Security Induced Insecurity

So, the last few days have been a roller coaster of emotions for me. And it's frustrating because I should just be happy. Things are good! But NOOOOO I am paranoid and insecure, all because I am feeling SECURE!!

How to explain?

I feel very confident and comfortable in my relationship with M. We are becoming very close, as friends and as potentially more. I trust him wholeheartedly. We have great conversations and continue to learn more about each other. In the beginning it was a mixture of "wanting to take it slow" and the eagerness of wanting to talk all the time, missing him like mad, and butterflies. As the time has gone by, especially in the last few days, I don't feel the need to talk/text all day. I am not stressed on "when will I see him again?". I know I WILL see him again, so when isn't as stressful. Our texting has slowed down some.... Things are changing some. And in one way that feels great and makes me happy. I think it signifies a security and comfort in the relationship. That you know that the relationship is strong and moving forward. No need to rush, no need to be needy, just enjoy it as it goes along. On the other hand....

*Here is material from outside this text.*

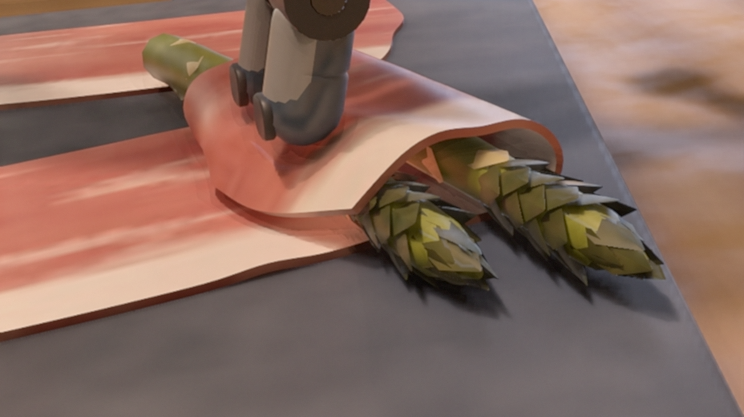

He has been acting the same way in return. He's also been a little stressed and reflective of all the stuff that's happened the last year. (He's had a hell of a year). So he's been a little more reserved. Or so it feels. A little withdrawn, or so it feels. I have started to over analyze EVERYTHING that he does now. I am so secure with how I feel, where he stands with me, and where I want things to go. But I find myself more INsecure with how he feels, where I stand with him, and where he wants things to go (if at all). I did ask him and he said we are good, though I still wonder. I feel neurotic!! I don't doubt what he says ...

I am scared. Guess that's the only way to sum it up. I feel AMAZING with him and am happier than I have ever felt. My friends have noticed and commented to the same regard. This is so different, so great, and so WHAT I WANT. So what if it's all gone tomorrow? What if he changes his mind? What if the stress of the last year makes him run from this? What if, what if, what if....

And that makes me feel stupid. Because I know we can't live in what if's. I know that alone will destroy anything that's happening because I will become insecure and push him away. Hence the writing it out. (though it suddenly feels like I'm talking to myself and need a straight jacket....).

So here is rational me again.... Things are GOOD. We have a great relationship and enjoy each other very much. So there is NOTHING to stress about. I need to just enjoy the security and the comfort of the relationship and let it unfold each day, one day at a time. I need to have faith in him, that what he says is true and that we are okay. I need to remember to just breath ...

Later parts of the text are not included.